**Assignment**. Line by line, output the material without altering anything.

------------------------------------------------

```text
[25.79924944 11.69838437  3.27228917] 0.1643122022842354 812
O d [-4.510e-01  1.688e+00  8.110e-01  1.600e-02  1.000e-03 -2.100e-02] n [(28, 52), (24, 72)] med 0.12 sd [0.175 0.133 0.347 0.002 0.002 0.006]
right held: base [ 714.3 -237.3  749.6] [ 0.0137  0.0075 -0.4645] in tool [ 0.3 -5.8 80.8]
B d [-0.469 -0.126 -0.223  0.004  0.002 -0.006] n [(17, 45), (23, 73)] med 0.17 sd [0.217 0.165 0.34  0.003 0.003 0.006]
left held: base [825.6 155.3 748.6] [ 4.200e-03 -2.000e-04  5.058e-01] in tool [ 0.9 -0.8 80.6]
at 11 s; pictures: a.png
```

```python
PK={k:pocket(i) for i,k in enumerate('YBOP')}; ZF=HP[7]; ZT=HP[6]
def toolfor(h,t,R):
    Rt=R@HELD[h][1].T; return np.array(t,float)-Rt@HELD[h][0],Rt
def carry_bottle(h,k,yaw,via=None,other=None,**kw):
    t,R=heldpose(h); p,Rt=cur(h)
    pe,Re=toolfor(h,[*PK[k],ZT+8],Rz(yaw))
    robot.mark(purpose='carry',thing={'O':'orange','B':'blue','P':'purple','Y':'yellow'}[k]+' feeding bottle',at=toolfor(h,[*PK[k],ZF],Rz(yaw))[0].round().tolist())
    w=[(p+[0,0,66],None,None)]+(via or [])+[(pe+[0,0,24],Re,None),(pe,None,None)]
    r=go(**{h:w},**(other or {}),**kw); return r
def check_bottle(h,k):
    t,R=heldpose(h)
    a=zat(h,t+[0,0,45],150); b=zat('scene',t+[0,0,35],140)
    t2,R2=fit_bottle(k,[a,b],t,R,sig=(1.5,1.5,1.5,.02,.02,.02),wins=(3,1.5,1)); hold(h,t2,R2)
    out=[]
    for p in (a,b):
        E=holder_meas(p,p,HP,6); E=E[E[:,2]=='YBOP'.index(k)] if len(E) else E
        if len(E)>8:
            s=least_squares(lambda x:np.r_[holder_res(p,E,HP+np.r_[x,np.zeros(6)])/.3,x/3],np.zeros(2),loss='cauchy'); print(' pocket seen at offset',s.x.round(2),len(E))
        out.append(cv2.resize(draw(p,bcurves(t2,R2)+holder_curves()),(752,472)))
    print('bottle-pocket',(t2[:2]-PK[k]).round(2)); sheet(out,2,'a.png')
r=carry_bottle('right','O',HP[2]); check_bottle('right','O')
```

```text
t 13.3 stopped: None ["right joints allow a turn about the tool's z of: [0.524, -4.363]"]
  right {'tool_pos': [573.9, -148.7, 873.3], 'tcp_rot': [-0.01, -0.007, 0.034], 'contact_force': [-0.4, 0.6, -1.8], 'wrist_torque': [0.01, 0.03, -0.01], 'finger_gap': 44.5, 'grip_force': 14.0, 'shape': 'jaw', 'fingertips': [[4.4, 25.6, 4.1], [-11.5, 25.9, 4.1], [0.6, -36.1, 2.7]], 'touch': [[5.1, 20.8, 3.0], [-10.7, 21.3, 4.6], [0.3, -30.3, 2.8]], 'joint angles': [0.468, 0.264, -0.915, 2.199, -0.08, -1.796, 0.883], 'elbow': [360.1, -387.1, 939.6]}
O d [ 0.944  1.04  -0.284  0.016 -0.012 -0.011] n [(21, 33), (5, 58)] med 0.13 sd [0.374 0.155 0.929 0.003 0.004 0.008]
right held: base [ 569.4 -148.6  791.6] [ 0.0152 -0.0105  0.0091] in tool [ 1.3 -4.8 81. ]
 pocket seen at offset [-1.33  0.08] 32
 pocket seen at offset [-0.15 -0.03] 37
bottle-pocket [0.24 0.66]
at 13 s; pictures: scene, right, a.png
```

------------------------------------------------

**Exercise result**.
```text
[25.79924944 11.69838437  3.27228917] 0.1643122022842354 812
O d [-4.510e-01  1.688e+00  8.110e-01  1.600e-02  1.000e-03 -2.100e-02] n [(28, 52), (24, 72)] med 0.12 sd [0.175 0.133 0.347 0.002 0.002 0.006]
right held: base [ 714.3 -237.3  749.6] [ 0.0137  0.0075 -0.4645] in tool [ 0.3 -5.8 80.8]
B d [-0.469 -0.126 -0.223  0.004  0.002 -0.006] n [(17, 45), (23, 73)] med 0.17 sd [0.217 0.165 0.34  0.003 0.003 0.006]
left held: base [825.6 155.3 748.6] [ 4.200e-03 -2.000e-04  5.058e-01] in tool [ 0.9 -0.8 80.6]
at 11 s; pictures: a.png
```

```python
PK={k:pocket(i) for i,k in enumerate('YBOP')}; ZF=HP[7]; ZT=HP[6]
def toolfor(h,t,R):
    Rt=R@HELD[h][1].T; return np.array(t,float)-Rt@HELD[h][0],Rt
def carry_bottle(h,k,yaw,via=None,other=None,**kw):
    t,R=heldpose(h); p,Rt=cur(h)
    pe,Re=toolfor(h,[*PK[k],ZT+8],Rz(yaw))
    robot.mark(purpose='carry',thing={'O':'orange','B':'blue','P':'purple','Y':'yellow'}[k]+' feeding bottle',at=toolfor(h,[*PK[k],ZF],Rz(yaw))[0].round().tolist())
    w=[(p+[0,0,66],None,None)]+(via or [])+[(pe+[0,0,24],Re,None),(pe,None,None)]
    r=go(**{h:w},**(other or {}),**kw); return r
def check_bottle(h,k):
    t,R=heldpose(h)
    a=zat(h,t+[0,0,45],150); b=zat('scene',t+[0,0,35],140)
    t2,R2=fit_bottle(k,[a,b],t,R,sig=(1.5,1.5,1.5,.02,.02,.02),wins=(3,1.5,1)); hold(h,t2,R2)
    out=[]
    for p in (a,b):
        E=holder_meas(p,p,HP,6); E=E[E[:,2]=='YBOP'.index(k)] if len(E) else E
        if len(E)>8:
            s=least_squares(lambda x:np.r_[holder_res(p,E,HP+np.r_[x,np.zeros(6)])/.3,x/3],np.zeros(2),loss='cauchy'); print(' pocket seen at offset',s.x.round(2),len(E))
        out.append(cv2.resize(draw(p,bcurves(t2,R2)+holder_curves()),(752,472)))
    print('bottle-pocket',(t2[:2]-PK[k]).round(2)); sheet(out,2,'a.png')
r=carry_bottle('right','O',HP[2]); check_bottle('right','O')
```

```text
t 13.3 stopped: None ["right joints allow a turn about the tool's z of: [0.524, -4.363]"]
  right {'tool_pos': [573.9, -148.7, 873.3], 'tcp_rot': [-0.01, -0.007, 0.034], 'contact_force': [-0.4, 0.6, -1.8], 'wrist_torque': [0.01, 0.03, -0.01], 'finger_gap': 44.5, 'grip_force': 14.0, 'shape': 'jaw', 'fingertips': [[4.4, 25.6, 4.1], [-11.5, 25.9, 4.1], [0.6, -36.1, 2.7]], 'touch': [[5.1, 20.8, 3.0], [-10.7, 21.3, 4.6], [0.3, -30.3, 2.8]], 'joint angles': [0.468, 0.264, -0.915, 2.199, -0.08, -1.796, 0.883], 'elbow': [360.1, -387.1, 939.6]}
O d [ 0.944  1.04  -0.284  0.016 -0.012 -0.011] n [(21, 33), (5, 58)] med 0.13 sd [0.374 0.155 0.929 0.003 0.004 0.008]
right held: base [ 569.4 -148.6  791.6] [ 0.0152 -0.0105  0.0091] in tool [ 1.3 -4.8 81. ]
 pocket seen at offset [-1.33  0.08] 32
 pocket seen at offset [-0.15 -0.03] 37
bottle-pocket [0.24 0.66]
at 13 s; pictures: scene, right, a.png
```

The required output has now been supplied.